B. Claim One: Prosecution Calling Patrick Calabrese to Testify

Petitioner argues that the trial court erred in allowing the prosecutor to call Patrick Calabrese to testify before the jury. As Patrick Calabrese had previously invoked his Fifth Amendment rights when called to testify outside the presence of the jury, Petitioner believes it was self-evident that Patrick Calabrese would reassert the Fifth Amendment when called before the jury.

1. Respondent's Non Cognizable Argument

Respondent cites to Namet v. United States, 373 U.S. 179 (1963), in support of the argument that Petitioner's claim is non cognizable. Namet explained that the lower federal courts at that time had suggested that calling the witness to testify knowing he would invoke his Fifth Amendment rights could result in error in two ways. First, there was a view that it was prosecutorial misconduct when the prosecutor made a conscious and flagrant attempt to build a case based on inferences arising from the witness's invocation of the Fifth Amendment privilege. 373 U.S. at 186. The second view was that there was a Confrontation Clause issue because the inference caused by the witness invoking the Fifth Amendment was not subject to cross-examination. 373 U.S. at 187.
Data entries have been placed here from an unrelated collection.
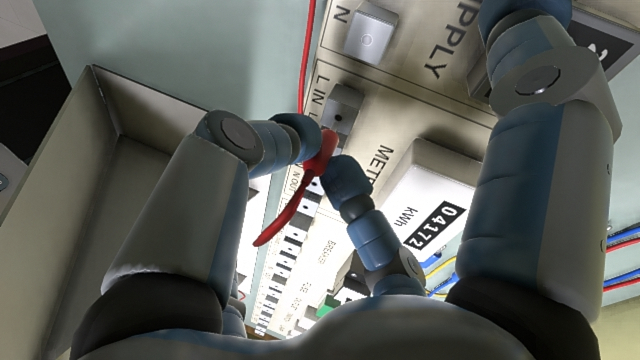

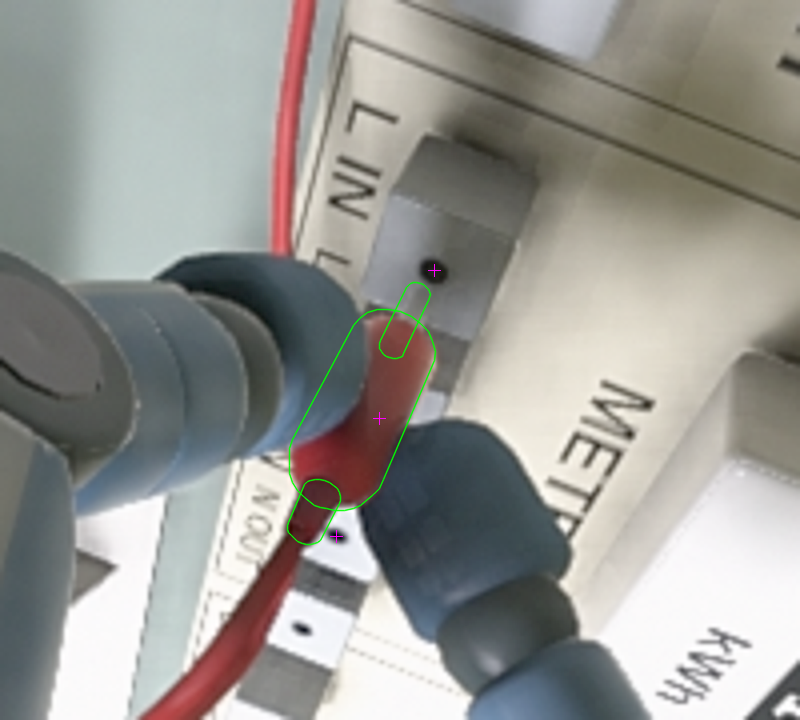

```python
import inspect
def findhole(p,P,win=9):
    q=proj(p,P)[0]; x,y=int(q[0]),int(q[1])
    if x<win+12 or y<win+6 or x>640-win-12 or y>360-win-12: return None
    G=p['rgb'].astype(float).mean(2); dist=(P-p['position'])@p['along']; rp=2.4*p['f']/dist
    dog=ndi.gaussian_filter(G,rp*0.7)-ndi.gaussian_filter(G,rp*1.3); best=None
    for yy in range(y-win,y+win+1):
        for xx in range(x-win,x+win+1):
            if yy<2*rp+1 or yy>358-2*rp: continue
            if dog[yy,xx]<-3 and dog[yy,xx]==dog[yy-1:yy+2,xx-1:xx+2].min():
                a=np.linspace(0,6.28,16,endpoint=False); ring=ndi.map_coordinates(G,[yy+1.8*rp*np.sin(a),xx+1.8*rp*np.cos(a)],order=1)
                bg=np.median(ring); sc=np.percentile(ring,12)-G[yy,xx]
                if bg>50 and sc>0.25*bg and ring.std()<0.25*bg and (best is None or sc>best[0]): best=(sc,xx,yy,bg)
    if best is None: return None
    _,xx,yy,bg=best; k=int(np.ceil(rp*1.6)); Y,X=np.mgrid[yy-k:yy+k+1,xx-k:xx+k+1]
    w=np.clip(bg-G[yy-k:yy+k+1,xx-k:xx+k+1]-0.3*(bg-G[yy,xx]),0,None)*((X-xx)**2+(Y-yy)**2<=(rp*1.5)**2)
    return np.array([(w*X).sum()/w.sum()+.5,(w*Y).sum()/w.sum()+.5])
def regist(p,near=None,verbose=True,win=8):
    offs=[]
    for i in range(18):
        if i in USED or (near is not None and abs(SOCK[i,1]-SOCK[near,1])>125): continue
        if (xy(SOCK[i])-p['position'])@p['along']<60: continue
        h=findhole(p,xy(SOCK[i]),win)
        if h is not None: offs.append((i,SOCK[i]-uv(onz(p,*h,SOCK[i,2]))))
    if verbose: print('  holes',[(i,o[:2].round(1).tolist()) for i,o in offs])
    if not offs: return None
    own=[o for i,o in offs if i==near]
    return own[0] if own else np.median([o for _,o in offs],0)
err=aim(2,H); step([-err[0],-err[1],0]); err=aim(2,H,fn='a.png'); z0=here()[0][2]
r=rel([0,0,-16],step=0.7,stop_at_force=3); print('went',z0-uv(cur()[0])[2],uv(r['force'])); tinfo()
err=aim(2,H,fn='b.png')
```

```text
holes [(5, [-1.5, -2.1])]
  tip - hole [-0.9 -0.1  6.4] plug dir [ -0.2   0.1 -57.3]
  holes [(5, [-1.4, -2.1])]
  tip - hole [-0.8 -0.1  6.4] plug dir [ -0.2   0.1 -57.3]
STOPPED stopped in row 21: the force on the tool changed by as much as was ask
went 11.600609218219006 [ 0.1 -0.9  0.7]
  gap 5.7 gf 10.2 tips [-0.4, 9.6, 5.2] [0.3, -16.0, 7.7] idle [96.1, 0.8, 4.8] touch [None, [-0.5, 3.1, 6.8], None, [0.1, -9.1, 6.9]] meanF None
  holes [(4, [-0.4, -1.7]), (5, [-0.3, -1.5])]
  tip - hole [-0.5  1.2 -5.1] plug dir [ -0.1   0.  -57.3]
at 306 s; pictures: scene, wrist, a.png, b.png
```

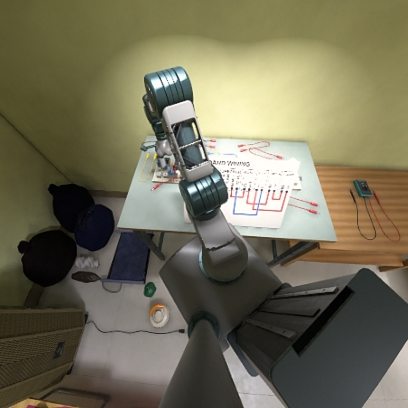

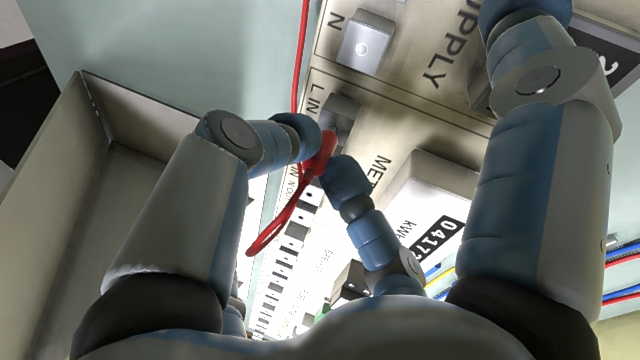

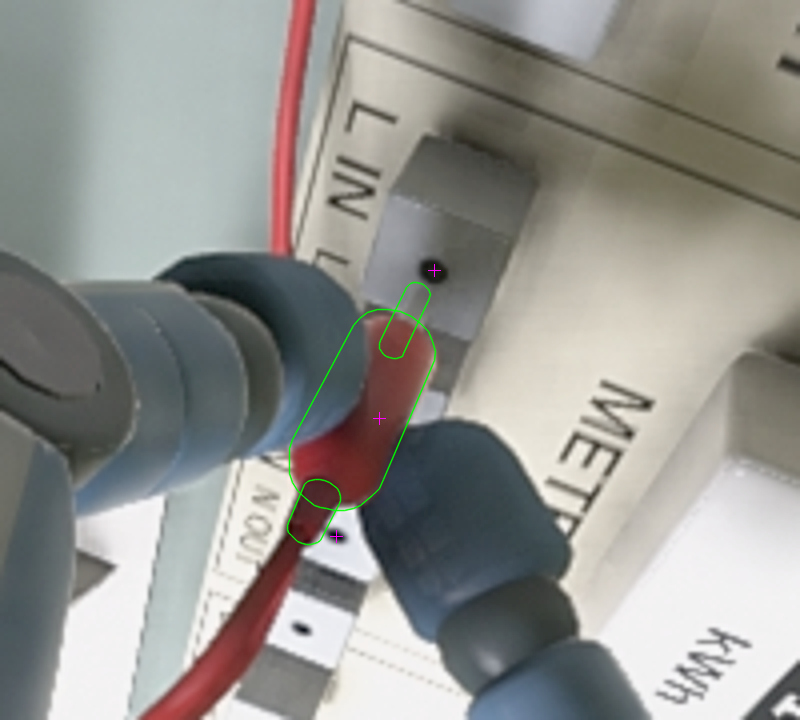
Despite discussing these two principles of prosecutorial misconduct and the Confrontation Clause, Namet was clear that was "not pass[ing] upon the correctness of the several lower court decisions. . . ." Id. Instead, Namet explained that facts of that particular case were limited to considering whether allowing the prosecution to call the witness was an evidentiary error. 373 U.S. at 185; see also Busby v. Holt, 781 F.2d 1475, 1476 n.1 (11th Cir. 1986); Cagno v. Administrator, New Jersey State Prison, ___ Fed. App. ___, No. 14-406, 2016 WL 732073, at *4 n.10 (3d Cir. Feb. 24, 2016) (non precedential opinion).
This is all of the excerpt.